Self-Build Mortgages - Self build mortgages, also known as stage payment mortgages, are a specialist type of mortgage that have seen a surge in popularity over the last decade, thanks to the rising number of people building their own home or undertaking a major renovation, extension or conversion project. With a self build mortgage you simply draw down chunks of money as and when you need them such that you carry the minimum finance necessary (and so pay minimum interest).

Shared Equity - A scheme operated by a developer where the developer retains a percentage equity of around 10% in the property. Thus the developer holds a second charge over the property. The 10% owing may be interest free or may incur interest and be added to the total amount owing on the property.

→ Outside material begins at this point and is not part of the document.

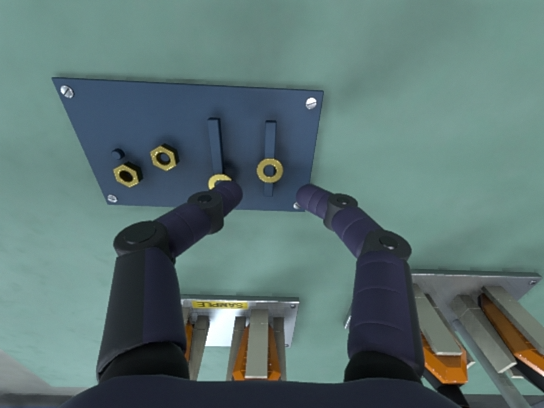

Shared Ownership - A scheme operated by a housing association where a person owns part of the property and pays a mortgage on this, while the housing association owns the rest of the property and the person pays rent on this.



Term - Length of time for which an account has to be held or for which attracts an agreed amount of interest.

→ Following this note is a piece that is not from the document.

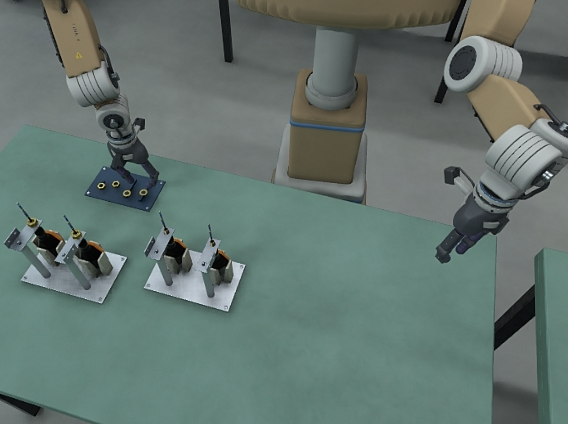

Term Assurance - This is life assurance which pays out the insured sum on the death of the policy holder providing it occurs within the policy term. This is a common method to protect the mortgage in the event of death and to ensure the mortgage debt is repaid. The most common types of this insurance are Mortgage Protection or Level Term Assurance. Mortgage protection is normally used in connection with a capital and interest mortgage and the level of the insured cover reduces in line with the reduction in the mortgage debt. Level Term assurance is more likely to be used in connection with an interest only mortgage as the level of cover remains constant as does the mortgage debt. With Term Assurance cover there is no payout if the policyholder survives the policy term and the policy simply lapses with no value. This factor makes this type of cover relatively inexpensive.

Tie-in period - As a condition of a special mortgage deal, you may have to agree to stay with the lender for a period of months or years after the deal has ended. If you move your mortgage elsewhere during this period, you may have to pay an early repayment charge.

Title Deeds - Documents that show proof of who owns the freehold and leasehold property.

Transfer deed - This is a document that, once you sign it, transfers the ownership of a property to you.



Underpayment - A mortgage repayment smaller than the regular agreed sum. Some flexible mortgages have this feature, which can be useful for people with irregular income.



Variable Rate - This is the traditional way mortgages were arranged before the concept of fixed rates. A variable rate will fluctuate up and down to reflect the true cost of borrowing. Some variable rates may be discounted for a period of time.

Valuation - A simple check of the property in order to find out how much it is worth and whether it is suitable to lend a mortgage on.

Valuation Fee - A fee paid by a borrower to cover the cost of the lender checking that the property is suitable security for the mortgage loan.

Vendor - The person selling the property.